Баскин воспрянул духом. Надо ли понимать, что Дейдре не допускает своего мужа – этого неотесанного чурбана – к телу? И это, если он все правильно понял, началось с самой свадьбы?

Дейдре боится мужчину, которого называют Брукхейвеновским Зверем! Проклятие, чего же такого дикого и извращенного он от нее потребовал, если ей пришлось запереть дверь и забаррикадировать вход?

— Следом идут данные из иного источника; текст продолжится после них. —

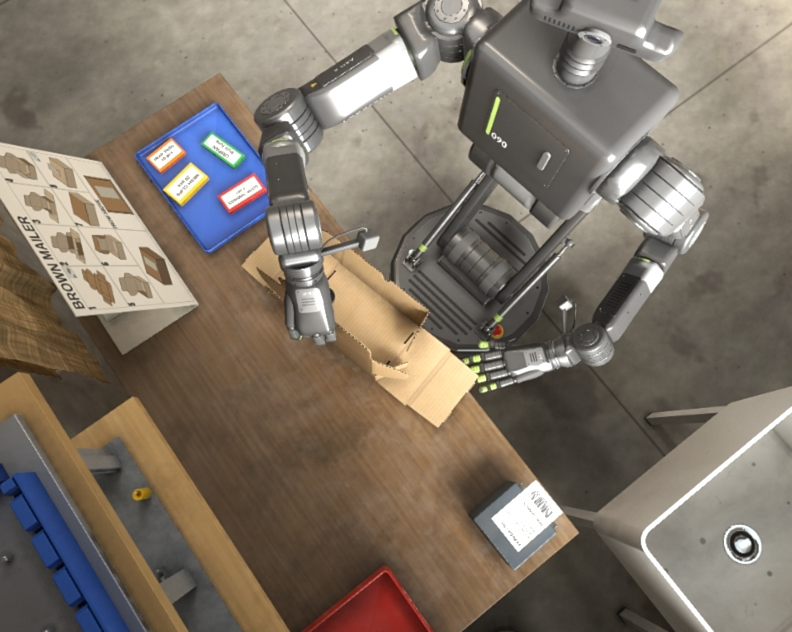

Или… Стоит ли надеяться? Или она лишь бережет себя для настоящей любви? Для него, Баскина?

Здесь, в этом логове Зверя, у Дейдре не было союзников. Послушные сатрапы Брукхейвена уже плетут заговор. Когда они уговорят ее вступить в немыслимые отношения с извращенцем – лишь вопрос времени. Помочь ей некому.